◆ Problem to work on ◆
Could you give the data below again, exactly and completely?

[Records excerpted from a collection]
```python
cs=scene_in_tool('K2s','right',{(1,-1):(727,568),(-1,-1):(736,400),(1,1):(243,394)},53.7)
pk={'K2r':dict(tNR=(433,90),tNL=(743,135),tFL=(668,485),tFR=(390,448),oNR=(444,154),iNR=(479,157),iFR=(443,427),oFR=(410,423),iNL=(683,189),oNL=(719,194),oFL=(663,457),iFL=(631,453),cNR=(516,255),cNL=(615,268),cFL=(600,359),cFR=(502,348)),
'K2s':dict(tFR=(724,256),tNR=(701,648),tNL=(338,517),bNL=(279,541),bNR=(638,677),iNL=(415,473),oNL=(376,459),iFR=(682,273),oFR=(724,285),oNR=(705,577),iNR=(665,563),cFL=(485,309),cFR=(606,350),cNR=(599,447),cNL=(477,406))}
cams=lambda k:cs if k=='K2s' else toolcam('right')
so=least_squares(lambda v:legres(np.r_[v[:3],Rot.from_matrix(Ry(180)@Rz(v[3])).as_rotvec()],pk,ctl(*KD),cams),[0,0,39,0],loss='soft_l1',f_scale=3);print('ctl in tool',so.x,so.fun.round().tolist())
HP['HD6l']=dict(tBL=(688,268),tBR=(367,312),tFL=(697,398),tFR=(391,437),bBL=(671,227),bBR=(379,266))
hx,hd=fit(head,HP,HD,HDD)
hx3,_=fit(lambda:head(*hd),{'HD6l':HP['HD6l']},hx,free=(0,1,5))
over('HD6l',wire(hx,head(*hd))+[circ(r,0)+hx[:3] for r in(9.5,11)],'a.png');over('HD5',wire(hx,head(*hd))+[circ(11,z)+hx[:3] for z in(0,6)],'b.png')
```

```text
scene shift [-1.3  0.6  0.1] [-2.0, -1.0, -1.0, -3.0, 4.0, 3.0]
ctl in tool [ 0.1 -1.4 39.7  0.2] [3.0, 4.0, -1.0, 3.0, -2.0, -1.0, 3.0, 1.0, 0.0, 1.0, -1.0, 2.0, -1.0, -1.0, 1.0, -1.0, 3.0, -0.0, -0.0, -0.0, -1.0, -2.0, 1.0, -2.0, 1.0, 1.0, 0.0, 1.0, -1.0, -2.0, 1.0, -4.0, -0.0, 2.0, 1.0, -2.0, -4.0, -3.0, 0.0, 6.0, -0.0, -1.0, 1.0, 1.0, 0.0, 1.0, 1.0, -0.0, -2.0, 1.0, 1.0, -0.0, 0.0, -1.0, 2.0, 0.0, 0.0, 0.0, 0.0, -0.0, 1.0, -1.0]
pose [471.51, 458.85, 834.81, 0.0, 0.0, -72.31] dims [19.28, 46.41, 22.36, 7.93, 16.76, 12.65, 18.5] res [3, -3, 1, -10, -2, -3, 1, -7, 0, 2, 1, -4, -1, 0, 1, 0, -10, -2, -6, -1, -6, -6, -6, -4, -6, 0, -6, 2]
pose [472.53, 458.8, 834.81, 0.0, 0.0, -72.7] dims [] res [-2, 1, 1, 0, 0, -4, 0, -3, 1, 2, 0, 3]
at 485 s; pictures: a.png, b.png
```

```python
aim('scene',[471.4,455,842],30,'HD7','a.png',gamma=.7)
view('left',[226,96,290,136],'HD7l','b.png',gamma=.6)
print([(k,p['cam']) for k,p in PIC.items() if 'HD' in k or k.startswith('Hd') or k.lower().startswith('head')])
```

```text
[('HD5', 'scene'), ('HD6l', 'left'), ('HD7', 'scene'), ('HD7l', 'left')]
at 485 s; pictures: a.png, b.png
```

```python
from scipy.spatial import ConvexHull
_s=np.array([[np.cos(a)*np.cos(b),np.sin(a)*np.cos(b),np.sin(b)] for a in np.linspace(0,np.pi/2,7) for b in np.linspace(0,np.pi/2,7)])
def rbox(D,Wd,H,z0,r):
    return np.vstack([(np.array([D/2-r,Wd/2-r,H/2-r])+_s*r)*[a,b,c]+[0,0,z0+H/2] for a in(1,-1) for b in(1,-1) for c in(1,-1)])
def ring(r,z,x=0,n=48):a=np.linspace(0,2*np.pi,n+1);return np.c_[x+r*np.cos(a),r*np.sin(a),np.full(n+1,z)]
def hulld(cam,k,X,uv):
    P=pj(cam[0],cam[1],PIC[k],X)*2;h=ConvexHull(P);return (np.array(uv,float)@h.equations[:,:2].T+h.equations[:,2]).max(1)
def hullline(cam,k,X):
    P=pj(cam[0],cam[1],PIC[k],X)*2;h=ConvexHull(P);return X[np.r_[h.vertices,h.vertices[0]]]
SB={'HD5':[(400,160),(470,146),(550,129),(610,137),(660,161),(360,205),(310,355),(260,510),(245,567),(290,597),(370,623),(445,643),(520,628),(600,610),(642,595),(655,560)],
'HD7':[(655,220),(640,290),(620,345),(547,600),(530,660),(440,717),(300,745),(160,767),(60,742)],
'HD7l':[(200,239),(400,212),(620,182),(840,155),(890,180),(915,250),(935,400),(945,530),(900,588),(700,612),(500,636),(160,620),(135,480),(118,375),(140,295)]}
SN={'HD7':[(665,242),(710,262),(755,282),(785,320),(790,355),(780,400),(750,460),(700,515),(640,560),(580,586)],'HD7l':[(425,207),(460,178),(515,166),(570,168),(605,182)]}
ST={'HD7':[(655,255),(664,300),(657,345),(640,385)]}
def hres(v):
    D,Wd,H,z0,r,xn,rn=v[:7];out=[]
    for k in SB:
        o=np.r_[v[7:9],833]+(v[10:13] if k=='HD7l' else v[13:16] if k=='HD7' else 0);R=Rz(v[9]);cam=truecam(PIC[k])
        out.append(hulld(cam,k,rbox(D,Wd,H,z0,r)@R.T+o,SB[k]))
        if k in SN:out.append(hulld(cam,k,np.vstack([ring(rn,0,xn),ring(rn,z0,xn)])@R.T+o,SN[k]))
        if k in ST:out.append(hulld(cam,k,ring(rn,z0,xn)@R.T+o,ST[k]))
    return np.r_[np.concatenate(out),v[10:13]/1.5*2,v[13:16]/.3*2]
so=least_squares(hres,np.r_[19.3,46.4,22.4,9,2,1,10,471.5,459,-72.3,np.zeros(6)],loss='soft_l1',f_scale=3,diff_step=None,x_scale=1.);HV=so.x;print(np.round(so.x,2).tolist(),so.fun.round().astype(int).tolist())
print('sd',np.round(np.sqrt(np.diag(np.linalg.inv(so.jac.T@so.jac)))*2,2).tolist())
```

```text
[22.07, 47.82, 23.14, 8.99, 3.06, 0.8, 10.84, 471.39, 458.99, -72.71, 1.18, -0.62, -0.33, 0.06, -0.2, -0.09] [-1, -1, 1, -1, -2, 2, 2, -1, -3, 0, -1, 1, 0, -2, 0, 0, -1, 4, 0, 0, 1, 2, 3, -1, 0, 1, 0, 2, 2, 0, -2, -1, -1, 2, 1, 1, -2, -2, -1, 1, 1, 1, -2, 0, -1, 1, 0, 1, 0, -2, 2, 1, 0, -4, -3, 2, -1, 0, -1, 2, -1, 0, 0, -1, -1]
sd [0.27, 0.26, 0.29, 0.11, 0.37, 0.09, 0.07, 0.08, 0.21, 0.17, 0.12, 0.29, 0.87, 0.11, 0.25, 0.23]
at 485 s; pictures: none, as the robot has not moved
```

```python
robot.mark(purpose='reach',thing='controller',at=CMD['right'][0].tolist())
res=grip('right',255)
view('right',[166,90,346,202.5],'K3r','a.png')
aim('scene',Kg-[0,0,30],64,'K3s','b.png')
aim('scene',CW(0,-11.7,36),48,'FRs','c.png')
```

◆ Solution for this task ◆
```python
cs=scene_in_tool('K2s','right',{(1,-1):(727,568),(-1,-1):(736,400),(1,1):(243,394)},53.7)
pk={'K2r':dict(tNR=(433,90),tNL=(743,135),tFL=(668,485),tFR=(390,448),oNR=(444,154),iNR=(479,157),iFR=(443,427),oFR=(410,423),iNL=(683,189),oNL=(719,194),oFL=(663,457),iFL=(631,453),cNR=(516,255),cNL=(615,268),cFL=(600,359),cFR=(502,348)),
'K2s':dict(tFR=(724,256),tNR=(701,648),tNL=(338,517),bNL=(279,541),bNR=(638,677),iNL=(415,473),oNL=(376,459),iFR=(682,273),oFR=(724,285),oNR=(705,577),iNR=(665,563),cFL=(485,309),cFR=(606,350),cNR=(599,447),cNL=(477,406))}
cams=lambda k:cs if k=='K2s' else toolcam('right')
so=least_squares(lambda v:legres(np.r_[v[:3],Rot.from_matrix(Ry(180)@Rz(v[3])).as_rotvec()],pk,ctl(*KD),cams),[0,0,39,0],loss='soft_l1',f_scale=3);print('ctl in tool',so.x,so.fun.round().tolist())
HP['HD6l']=dict(tBL=(688,268),tBR=(367,312),tFL=(697,398),tFR=(391,437),bBL=(671,227),bBR=(379,266))
hx,hd=fit(head,HP,HD,HDD)
hx3,_=fit(lambda:head(*hd),{'HD6l':HP['HD6l']},hx,free=(0,1,5))
over('HD6l',wire(hx,head(*hd))+[circ(r,0)+hx[:3] for r in(9.5,11)],'a.png');over('HD5',wire(hx,head(*hd))+[circ(11,z)+hx[:3] for z in(0,6)],'b.png')
```

```text
scene shift [-1.3  0.6  0.1] [-2.0, -1.0, -1.0, -3.0, 4.0, 3.0]
ctl in tool [ 0.1 -1.4 39.7  0.2] [3.0, 4.0, -1.0, 3.0, -2.0, -1.0, 3.0, 1.0, 0.0, 1.0, -1.0, 2.0, -1.0, -1.0, 1.0, -1.0, 3.0, -0.0, -0.0, -0.0, -1.0, -2.0, 1.0, -2.0, 1.0, 1.0, 0.0, 1.0, -1.0, -2.0, 1.0, -4.0, -0.0, 2.0, 1.0, -2.0, -4.0, -3.0, 0.0, 6.0, -0.0, -1.0, 1.0, 1.0, 0.0, 1.0, 1.0, -0.0, -2.0, 1.0, 1.0, -0.0, 0.0, -1.0, 2.0, 0.0, 0.0, 0.0, 0.0, -0.0, 1.0, -1.0]
pose [471.51, 458.85, 834.81, 0.0, 0.0, -72.31] dims [19.28, 46.41, 22.36, 7.93, 16.76, 12.65, 18.5] res [3, -3, 1, -10, -2, -3, 1, -7, 0, 2, 1, -4, -1, 0, 1, 0, -10, -2, -6, -1, -6, -6, -6, -4, -6, 0, -6, 2]
pose [472.53, 458.8, 834.81, 0.0, 0.0, -72.7] dims [] res [-2, 1, 1, 0, 0, -4, 0, -3, 1, 2, 0, 3]
at 485 s; pictures: a.png, b.png
```

```python
aim('scene',[471.4,455,842],30,'HD7','a.png',gamma=.7)
view('left',[226,96,290,136],'HD7l','b.png',gamma=.6)
print([(k,p['cam']) for k,p in PIC.items() if 'HD' in k or k.startswith('Hd') or k.lower().startswith('head')])
```

```text
[('HD5', 'scene'), ('HD6l', 'left'), ('HD7', 'scene'), ('HD7l', 'left')]
at 485 s; pictures: a.png, b.png
```

```python
from scipy.spatial import ConvexHull
_s=np.array([[np.cos(a)*np.cos(b),np.sin(a)*np.cos(b),np.sin(b)] for a in np.linspace(0,np.pi/2,7) for b in np.linspace(0,np.pi/2,7)])
def rbox(D,Wd,H,z0,r):
    return np.vstack([(np.array([D/2-r,Wd/2-r,H/2-r])+_s*r)*[a,b,c]+[0,0,z0+H/2] for a in(1,-1) for b in(1,-1) for c in(1,-1)])
def ring(r,z,x=0,n=48):a=np.linspace(0,2*np.pi,n+1);return np.c_[x+r*np.cos(a),r*np.sin(a),np.full(n+1,z)]
def hulld(cam,k,X,uv):
    P=pj(cam[0],cam[1],PIC[k],X)*2;h=ConvexHull(P);return (np.array(uv,float)@h.equations[:,:2].T+h.equations[:,2]).max(1)
def hullline(cam,k,X):
    P=pj(cam[0],cam[1],PIC[k],X)*2;h=ConvexHull(P);return X[np.r_[h.vertices,h.vertices[0]]]
SB={'HD5':[(400,160),(470,146),(550,129),(610,137),(660,161),(360,205),(310,355),(260,510),(245,567),(290,597),(370,623),(445,643),(520,628),(600,610),(642,595),(655,560)],
'HD7':[(655,220),(640,290),(620,345),(547,600),(530,660),(440,717),(300,745),(160,767),(60,742)],
'HD7l':[(200,239),(400,212),(620,182),(840,155),(890,180),(915,250),(935,400),(945,530),(900,588),(700,612),(500,636),(160,620),(135,480),(118,375),(140,295)]}
SN={'HD7':[(665,242),(710,262),(755,282),(785,320),(790,355),(780,400),(750,460),(700,515),(640,560),(580,586)],'HD7l':[(425,207),(460,178),(515,166),(570,168),(605,182)]}
ST={'HD7':[(655,255),(664,300),(657,345),(640,385)]}
def hres(v):
    D,Wd,H,z0,r,xn,rn=v[:7];out=[]
    for k in SB:
        o=np.r_[v[7:9],833]+(v[10:13] if k=='HD7l' else v[13:16] if k=='HD7' else 0);R=Rz(v[9]);cam=truecam(PIC[k])
        out.append(hulld(cam,k,rbox(D,Wd,H,z0,r)@R.T+o,SB[k]))
        if k in SN:out.append(hulld(cam,k,np.vstack([ring(rn,0,xn),ring(rn,z0,xn)])@R.T+o,SN[k]))
        if k in ST:out.append(hulld(cam,k,ring(rn,z0,xn)@R.T+o,ST[k]))
    return np.r_[np.concatenate(out),v[10:13]/1.5*2,v[13:16]/.3*2]
so=least_squares(hres,np.r_[19.3,46.4,22.4,9,2,1,10,471.5,459,-72.3,np.zeros(6)],loss='soft_l1',f_scale=3,diff_step=None,x_scale=1.);HV=so.x;print(np.round(so.x,2).tolist(),so.fun.round().astype(int).tolist())
print('sd',np.round(np.sqrt(np.diag(np.linalg.inv(so.jac.T@so.jac)))*2,2).tolist())
```

```text
[22.07, 47.82, 23.14, 8.99, 3.06, 0.8, 10.84, 471.39, 458.99, -72.71, 1.18, -0.62, -0.33, 0.06, -0.2, -0.09] [-1, -1, 1, -1, -2, 2, 2, -1, -3, 0, -1, 1, 0, -2, 0, 0, -1, 4, 0, 0, 1, 2, 3, -1, 0, 1, 0, 2, 2, 0, -2, -1, -1, 2, 1, 1, -2, -2, -1, 1, 1, 1, -2, 0, -1, 1, 0, 1, 0, -2, 2, 1, 0, -4, -3, 2, -1, 0, -1, 2, -1, 0, 0, -1, -1]
sd [0.27, 0.26, 0.29, 0.11, 0.37, 0.09, 0.07, 0.08, 0.21, 0.17, 0.12, 0.29, 0.87, 0.11, 0.25, 0.23]
at 485 s; pictures: none, as the robot has not moved
```

```python
robot.mark(purpose='reach',thing='controller',at=CMD['right'][0].tolist())
res=grip('right',255)
view('right',[166,90,346,202.5],'K3r','a.png')
aim('scene',Kg-[0,0,30],64,'K3s','b.png')
aim('scene',CW(0,-11.7,36),48,'FRs','c.png')
```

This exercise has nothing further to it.